I stripped down the carbs one more time and ran them in the ultrasonic cleaner for 30 minutes, blew out all the components, I paid attention to the idle screws, these are the new Dellorto carbs and the idle screws are a two part assembly with two separate springs, a washer and an O ring. The actual ram that lifts the slide is slotted with one flat surface that passes into the carb body, I may have had the ram not seated properly on the left carb and unable to lift the slide. I got that sorted on both carbs and made sure the slides lifted smoothly with each adjuster screw.

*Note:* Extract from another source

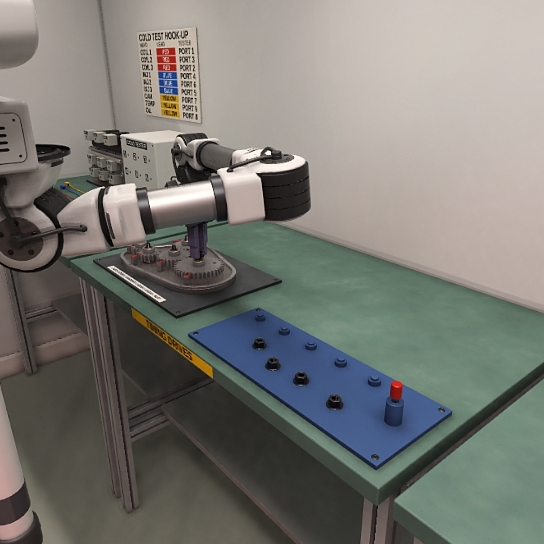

I removed the throttle cable / splitter and pair of throttle cables to each carb, checked and lubed everything and checked the routing from the splitter to the carb tops, all seems good. The carb slide springs are brand new stock spec, not the lighter ones.

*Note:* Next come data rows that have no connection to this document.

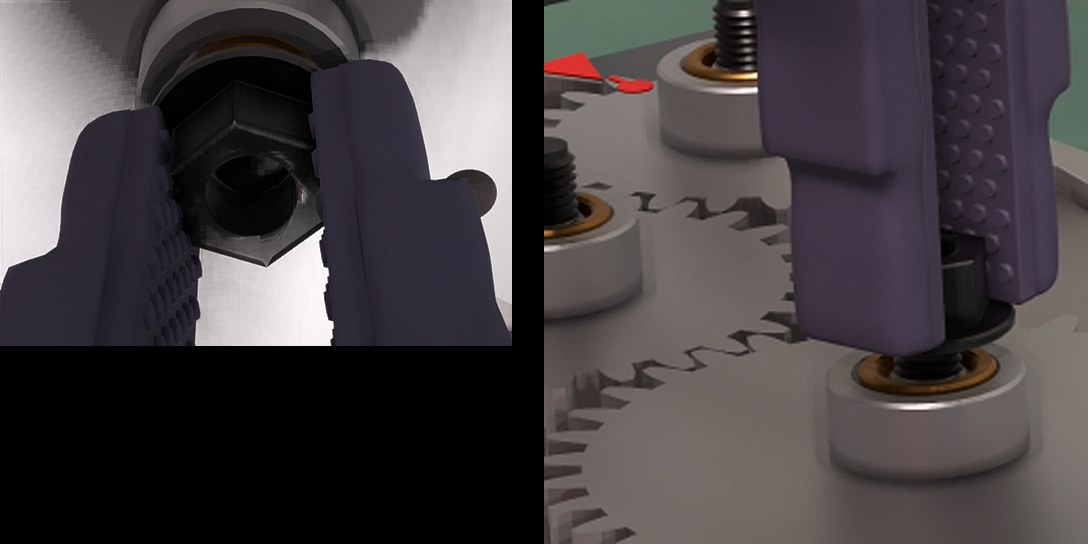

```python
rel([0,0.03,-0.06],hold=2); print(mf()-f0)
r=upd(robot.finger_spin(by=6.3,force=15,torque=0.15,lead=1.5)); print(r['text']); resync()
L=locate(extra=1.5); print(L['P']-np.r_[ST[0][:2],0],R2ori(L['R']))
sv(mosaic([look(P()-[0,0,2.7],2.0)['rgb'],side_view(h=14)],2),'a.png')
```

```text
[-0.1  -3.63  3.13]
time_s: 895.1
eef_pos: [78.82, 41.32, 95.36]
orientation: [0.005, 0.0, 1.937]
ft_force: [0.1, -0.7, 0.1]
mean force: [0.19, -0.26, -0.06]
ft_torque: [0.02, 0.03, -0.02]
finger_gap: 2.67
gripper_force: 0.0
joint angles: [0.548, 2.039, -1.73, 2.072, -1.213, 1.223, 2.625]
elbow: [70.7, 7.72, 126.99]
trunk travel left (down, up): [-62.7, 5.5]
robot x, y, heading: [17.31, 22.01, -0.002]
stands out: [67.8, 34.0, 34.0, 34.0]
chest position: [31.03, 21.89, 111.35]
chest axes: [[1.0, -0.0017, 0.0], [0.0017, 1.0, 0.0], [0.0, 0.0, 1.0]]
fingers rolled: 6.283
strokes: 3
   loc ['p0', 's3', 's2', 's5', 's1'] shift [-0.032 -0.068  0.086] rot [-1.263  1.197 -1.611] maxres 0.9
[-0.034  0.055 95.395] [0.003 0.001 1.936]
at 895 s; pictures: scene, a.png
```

Got it all back together and with a fuel bottle hanging from above and just one operable choke on the left carb it fired up straight away. Then I pulled the spark plugs one at a time and set the idle and fuel screw. Once both plugs were back on the idle increased significantly so I backed off each idle screw to get the idle back down to around 1500 rpm (any lower and it wants to stall).
After a couple minutes with the choke off, the idle starts to climb and holds at around 4000 rpm. I then wind out the idle screws to drop the idle back down which it will do but then it wants to stall and I need to wind in the idle screws again and it all starts over again with idle climbing back up to 4000 rpm.

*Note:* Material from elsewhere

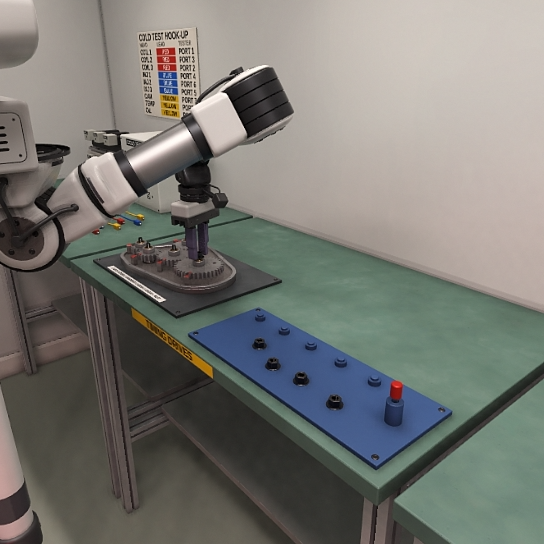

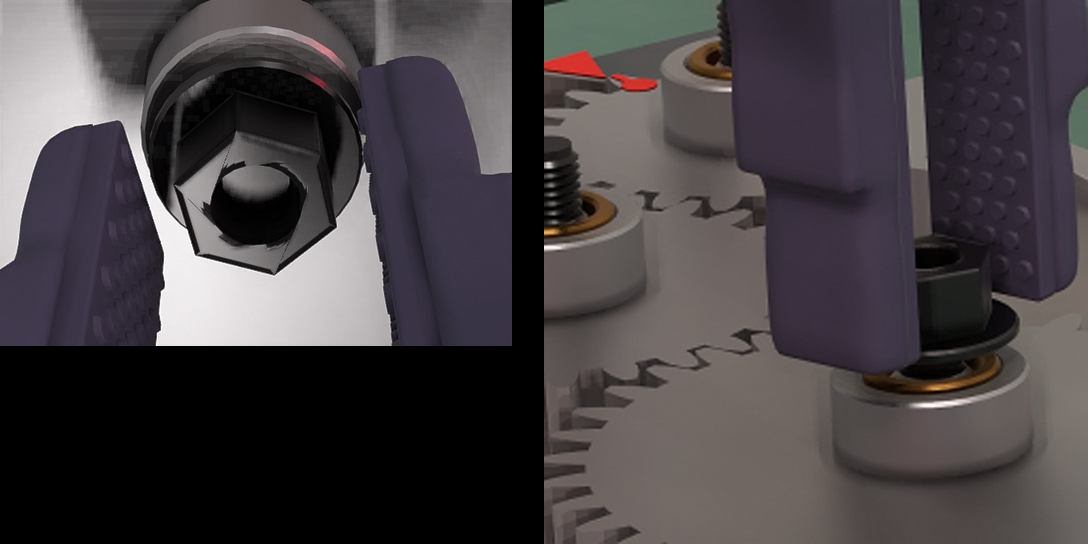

I checked the intake manifolds, which are not stock since the new style Dellorto take a rubber boot to clamp onto the carb body at the head side which then clamps onto to alloy manifold and then onto the plastic manifold spacer. The manifold spacers have O rings on both sides and I laid down a thin bead of flexible gasket sealant between all the joint faces that make up the manifold assembly. I don't think I have an air leak at the carb rubber boot to intake manifold, I sprayed WD40 around the manifolds while the engine was running and I didn't notice any change in RPM.
The bike is fitted with Witt electronic ignition and Dyna 5 ohm coils and new high tensions leads and caps.
The carb top caps have new O rings, the carb bodies are new, as are the slides (50's) so I just can't figure out why the RPM is rising?
For the throttle to rise up to 4000 rpm would I not have to have a significant air leak at the manifold OR the slides are rising?
Maybe I need to pull the air cleaner boots and place a mirror to look into the carb intakes to see if the slides are lifting as the rpm rises?